InstalabKynurenate Test Dried Urine
Should you take a Kynurenate test?
This test is most useful if any of these apply to you.
About Kynurenate
Your body breaks down tryptophan, the amino acid from protein in your diet, through several different routes. One of those routes produces kynurenic acid, a molecule that quietly shapes how your nerves fire, how your immune system reacts, and how your blood vessels respond to stress.
Measuring kynurenate (kynurenic acid) in dried urine gives you a window into this pathway. It is a research-grade marker without standardized clinical cutpoints, but the patterns it shows can hint at inflammation, mood biology, and metabolic balance that routine bloodwork rarely captures.
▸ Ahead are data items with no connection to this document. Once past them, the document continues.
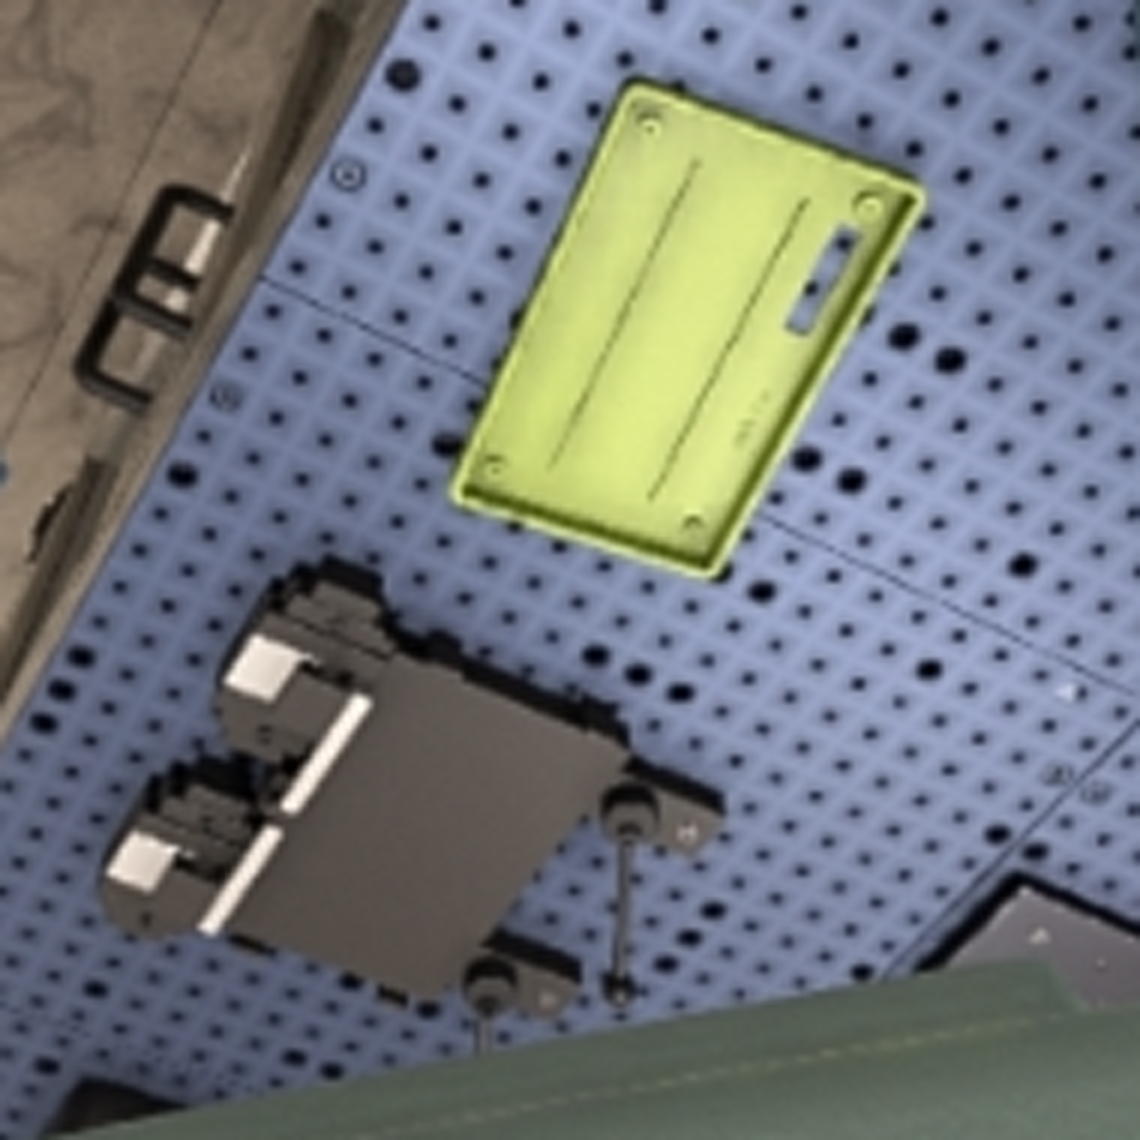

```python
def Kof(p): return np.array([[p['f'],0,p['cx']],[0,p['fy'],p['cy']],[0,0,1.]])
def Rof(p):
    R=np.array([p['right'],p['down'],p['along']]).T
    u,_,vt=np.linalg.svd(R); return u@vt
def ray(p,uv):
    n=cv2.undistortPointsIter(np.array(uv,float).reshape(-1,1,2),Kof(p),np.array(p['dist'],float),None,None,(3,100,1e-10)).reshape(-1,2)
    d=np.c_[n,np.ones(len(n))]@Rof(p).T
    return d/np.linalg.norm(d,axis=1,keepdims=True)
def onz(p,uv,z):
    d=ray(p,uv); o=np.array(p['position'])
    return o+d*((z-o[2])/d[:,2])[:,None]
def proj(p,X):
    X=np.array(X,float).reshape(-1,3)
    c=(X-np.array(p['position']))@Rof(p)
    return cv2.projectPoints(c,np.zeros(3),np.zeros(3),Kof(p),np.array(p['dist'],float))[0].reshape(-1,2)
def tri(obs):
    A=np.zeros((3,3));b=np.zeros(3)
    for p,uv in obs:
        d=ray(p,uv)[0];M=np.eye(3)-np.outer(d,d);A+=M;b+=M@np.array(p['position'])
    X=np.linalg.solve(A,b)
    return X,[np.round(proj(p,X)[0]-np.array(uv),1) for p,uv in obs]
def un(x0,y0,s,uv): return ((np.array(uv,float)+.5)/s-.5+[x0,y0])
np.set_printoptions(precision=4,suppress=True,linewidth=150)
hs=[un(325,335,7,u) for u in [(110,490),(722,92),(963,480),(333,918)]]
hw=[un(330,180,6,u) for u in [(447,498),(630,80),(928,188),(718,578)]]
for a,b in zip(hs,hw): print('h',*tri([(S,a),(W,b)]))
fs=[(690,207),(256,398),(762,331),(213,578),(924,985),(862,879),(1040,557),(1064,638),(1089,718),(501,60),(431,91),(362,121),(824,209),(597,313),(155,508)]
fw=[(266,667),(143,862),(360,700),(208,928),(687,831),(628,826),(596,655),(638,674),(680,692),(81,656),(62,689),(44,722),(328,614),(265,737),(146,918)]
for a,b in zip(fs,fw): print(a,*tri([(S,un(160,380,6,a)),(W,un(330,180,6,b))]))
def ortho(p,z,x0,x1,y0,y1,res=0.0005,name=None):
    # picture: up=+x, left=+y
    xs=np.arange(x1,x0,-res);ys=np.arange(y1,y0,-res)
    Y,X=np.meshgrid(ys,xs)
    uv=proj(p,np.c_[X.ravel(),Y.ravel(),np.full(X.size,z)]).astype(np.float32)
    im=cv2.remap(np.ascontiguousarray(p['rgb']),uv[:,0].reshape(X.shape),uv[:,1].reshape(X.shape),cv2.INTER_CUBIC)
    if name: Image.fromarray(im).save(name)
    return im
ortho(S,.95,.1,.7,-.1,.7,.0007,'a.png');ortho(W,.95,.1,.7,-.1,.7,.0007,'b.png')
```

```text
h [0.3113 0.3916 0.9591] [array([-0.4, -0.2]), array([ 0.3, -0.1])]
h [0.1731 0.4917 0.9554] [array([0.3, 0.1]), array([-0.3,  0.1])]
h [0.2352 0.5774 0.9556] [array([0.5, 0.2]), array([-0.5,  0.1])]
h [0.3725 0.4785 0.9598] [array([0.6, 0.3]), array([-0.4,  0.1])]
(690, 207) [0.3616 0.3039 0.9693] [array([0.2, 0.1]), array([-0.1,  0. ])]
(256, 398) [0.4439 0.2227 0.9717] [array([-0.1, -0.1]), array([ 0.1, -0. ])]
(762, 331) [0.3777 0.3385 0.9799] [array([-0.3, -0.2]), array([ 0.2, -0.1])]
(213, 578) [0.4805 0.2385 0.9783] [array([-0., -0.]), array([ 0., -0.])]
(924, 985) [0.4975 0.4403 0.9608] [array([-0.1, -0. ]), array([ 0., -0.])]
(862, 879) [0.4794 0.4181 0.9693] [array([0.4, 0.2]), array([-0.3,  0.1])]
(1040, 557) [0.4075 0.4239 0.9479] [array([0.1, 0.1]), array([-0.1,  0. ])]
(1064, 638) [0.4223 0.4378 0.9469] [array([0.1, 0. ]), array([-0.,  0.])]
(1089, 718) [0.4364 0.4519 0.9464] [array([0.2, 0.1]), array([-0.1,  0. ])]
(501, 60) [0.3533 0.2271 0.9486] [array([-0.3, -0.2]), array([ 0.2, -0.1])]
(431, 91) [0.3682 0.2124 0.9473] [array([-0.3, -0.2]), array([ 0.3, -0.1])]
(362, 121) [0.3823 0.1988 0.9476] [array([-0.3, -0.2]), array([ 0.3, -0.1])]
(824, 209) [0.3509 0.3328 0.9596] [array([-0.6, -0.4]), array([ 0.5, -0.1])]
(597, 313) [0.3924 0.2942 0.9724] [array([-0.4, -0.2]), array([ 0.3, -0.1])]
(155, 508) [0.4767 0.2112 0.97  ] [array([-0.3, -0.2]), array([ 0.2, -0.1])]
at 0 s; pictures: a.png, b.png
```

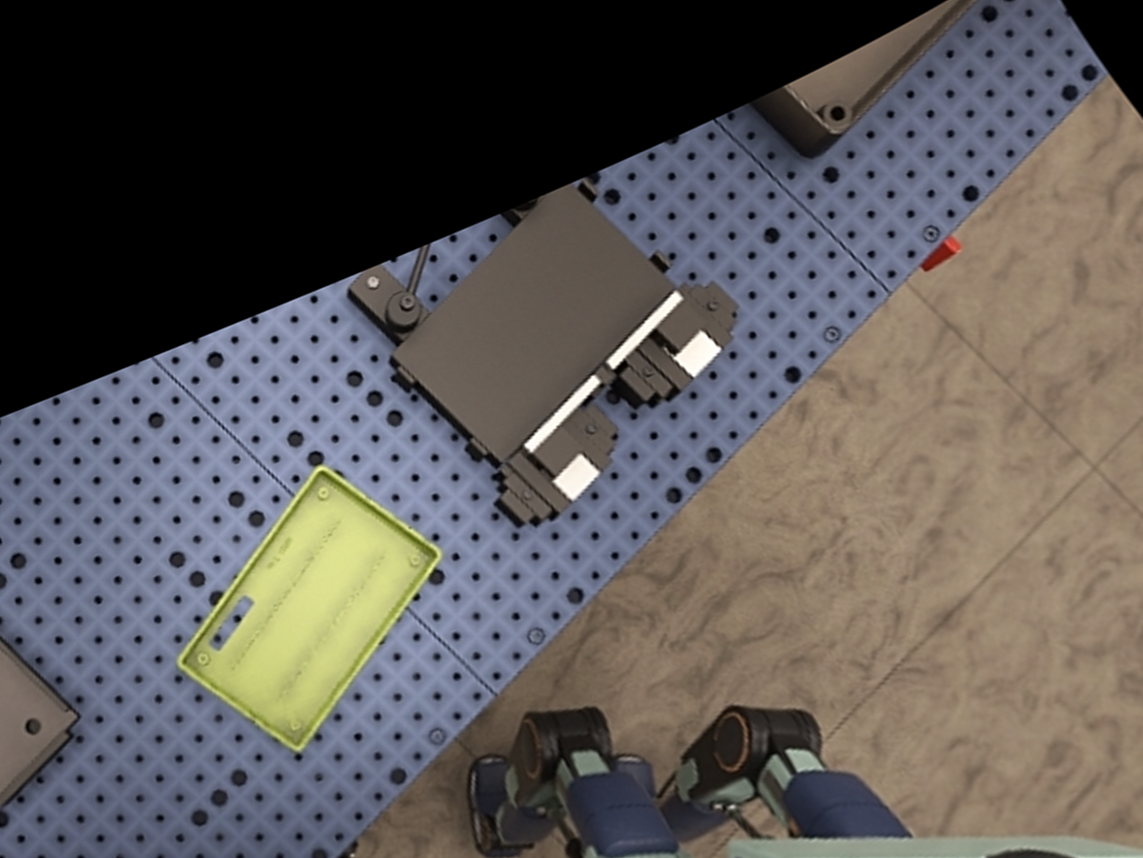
What This Molecule Actually Does
Kynurenate (kynurenic acid) is a tryptophan-derived metabolite, meaning a small molecule produced when your cells process the protein building block tryptophan. It is made by a family of enzymes (called kynurenine aminotransferases) inside many tissues, including blood vessel lining cells, immune cells, skeletal muscle, heart, pancreas, and, in the brain, support cells called astrocytes.
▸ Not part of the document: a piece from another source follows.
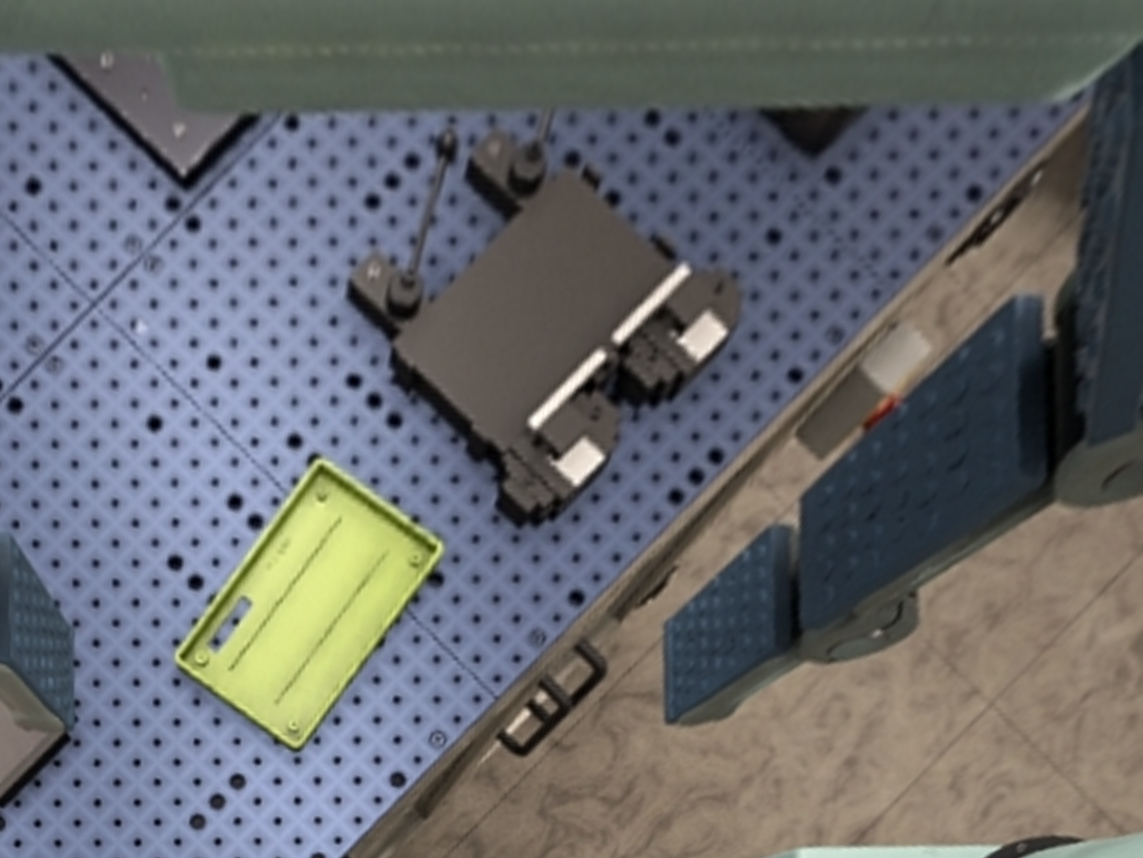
On the nerve side, kynurenate dampens excitatory signaling by blocking NMDA receptors, the same receptors that overactive glutamate uses to damage neurons. On the immune side, it activates two receptors (GPR35 and the aryl hydrocarbon receptor) that turn down inflammation and quiet a damage-sensing complex called the NLRP3 inflammasome. Even small shifts in kynurenate can change how much glutamate, dopamine, and acetylcholine your nerves release.
Why It Matters: The Big Picture
Kynurenate sits at a fork in the road. When your body breaks down tryptophan through the kynurenine pathway, it can swing toward making kynurenate (which is calming and protective) or toward making quinolinic acid (which is excitatory and damaging). The balance, often measured as the kynurenate-to-quinolinic-acid ratio, tracks closely with how inflammation is reshaping your nervous system and metabolism.
This is not a yes-or-no number. The same molecule can be protective in one tissue and disruptive in another, which is why interpretation depends on context and trend more than a single reading.
Mood and Depression
In major depressive disorder and bipolar disorder, kynurenate in peripheral blood tends to run lower than in healthy people, and the kynurenate-to-quinolinic-acid ratio shifts toward the damaging side. In one study of adults with depression, kynurenate at a plasma cutoff of 15.48 ng/mL distinguished people with depression from healthy controls with an overall accuracy of about 82.5%.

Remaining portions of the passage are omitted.